Broker Check

Yes, stocks are undervalued

April 19, 2021

The S&P 500 fell almost 50% between mid-February and mid-March 2020, during the initial stages of the pandemic. It bottomed at roughly 2,224 during the nationwide strategy of shutting down for “15 days to slow the spread.” Because this was not a normal recession, and the market went into the shutdown undervalued, we believed stock prices would recover as business returned to more normal levels. 

By Thanksgiving 2020, even though the US economy was still producing less than it had pre-pandemic, the stock market had fully recovered and gone to new highs. On November 27, 2020, with the S&P 500 at 3,638, I speculated a yearend target for 2021 at 4,200, which was 15.4% higher. As of the close of trading on Friday, the S&P 500 was at 4,185.

Looking back, there are a number of things that pushed the market to this point. Technology and communication helped the world adjust to shutdowns, big box stores stayed open, the government disbursed trillions of borrowed dollars, a vaccine was invented in less than a year, the money supply exploded, and the Fed cut short-term interest rates to roughly zero and committed to keeping them there. Because of all this, profits have soared and I believe they will continue to soar.

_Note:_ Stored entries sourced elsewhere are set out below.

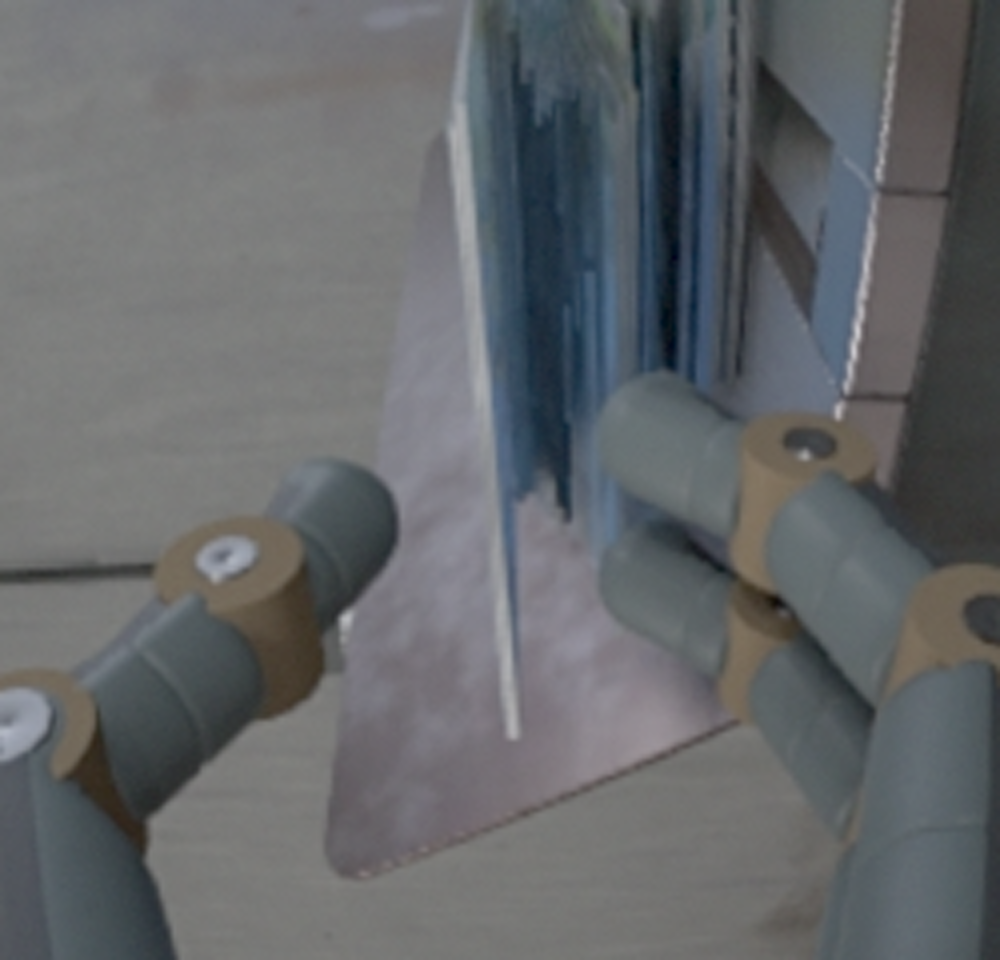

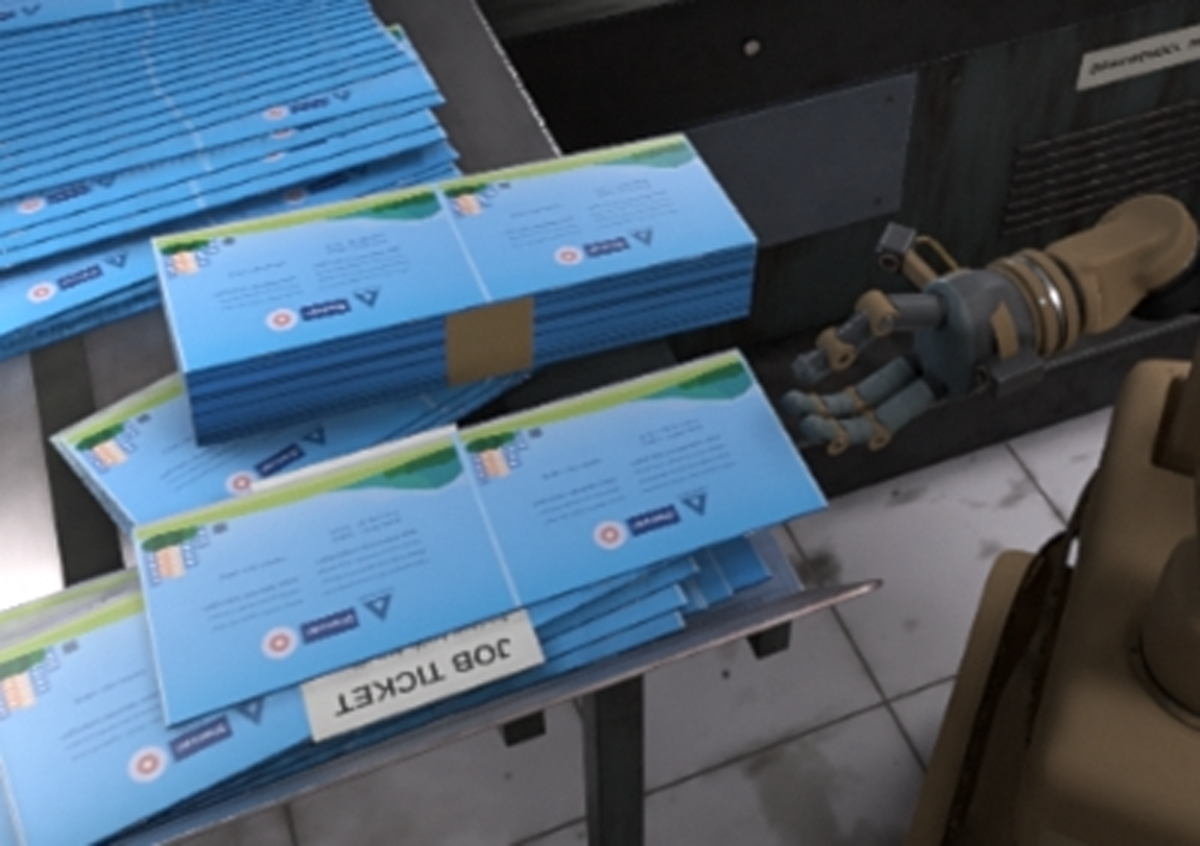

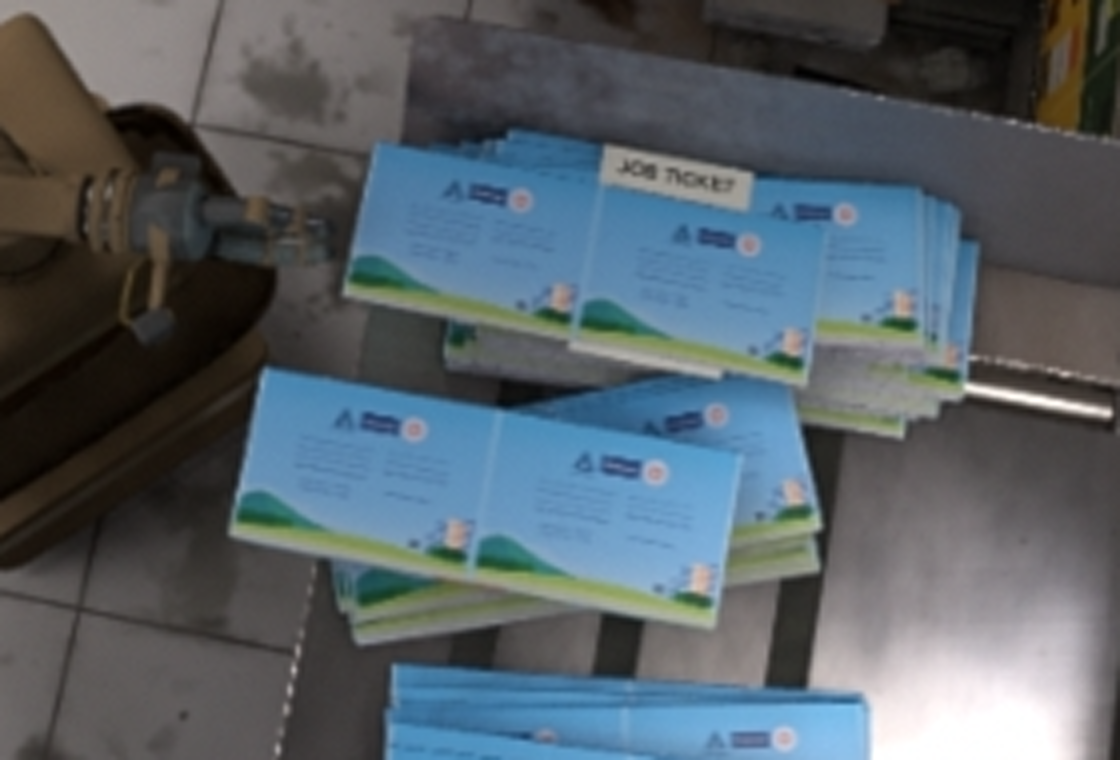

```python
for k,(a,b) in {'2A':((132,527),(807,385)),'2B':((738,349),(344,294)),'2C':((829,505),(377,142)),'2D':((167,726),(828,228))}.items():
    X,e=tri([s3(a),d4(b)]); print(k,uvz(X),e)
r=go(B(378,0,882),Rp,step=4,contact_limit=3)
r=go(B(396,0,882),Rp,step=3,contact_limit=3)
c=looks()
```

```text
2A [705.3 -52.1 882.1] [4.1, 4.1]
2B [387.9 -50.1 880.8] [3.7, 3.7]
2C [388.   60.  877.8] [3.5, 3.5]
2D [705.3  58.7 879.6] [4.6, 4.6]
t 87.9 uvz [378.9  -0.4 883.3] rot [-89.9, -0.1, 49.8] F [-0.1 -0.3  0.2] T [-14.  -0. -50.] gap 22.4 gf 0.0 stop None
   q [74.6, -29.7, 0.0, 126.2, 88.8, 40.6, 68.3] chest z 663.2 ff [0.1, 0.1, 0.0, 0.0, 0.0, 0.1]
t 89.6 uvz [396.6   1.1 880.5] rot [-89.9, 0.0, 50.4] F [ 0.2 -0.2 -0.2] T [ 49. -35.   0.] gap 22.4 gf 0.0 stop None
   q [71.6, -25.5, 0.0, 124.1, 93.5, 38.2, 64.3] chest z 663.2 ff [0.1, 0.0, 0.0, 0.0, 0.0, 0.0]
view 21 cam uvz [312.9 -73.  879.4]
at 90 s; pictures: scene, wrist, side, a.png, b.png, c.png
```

With real GDP growth of 6%+ this year and S&P 500 earnings expected to grow by 27%, or more, stocks will easily bust through our original target by year-end and so we are raising our year-end target to 4,500, which is 7.5% higher than the Friday close. Now, we could be surprised with even higher growth for stocks depending on the sectors you are in.  

Some investors and analysts are skittish about further gains in equities. The price-to-earnings (P/E) ratio on the S&P 500 is 32.6 (based on trailing earnings) – is high by historical standards. And the total market capitalization of the S&P 500 has reached about 175% of GDP. Under normal circumstances, this would be a red flag, but these are not normal times. 

Technology companies have expanded more rapidly than they would have because of the pandemic. These stocks have had an outsized impact on stock indices, and many have very high P/E ratios. We can divide the S&P 500 into the S&P 10 and the S&P 490. Valuations of each part have diverged. 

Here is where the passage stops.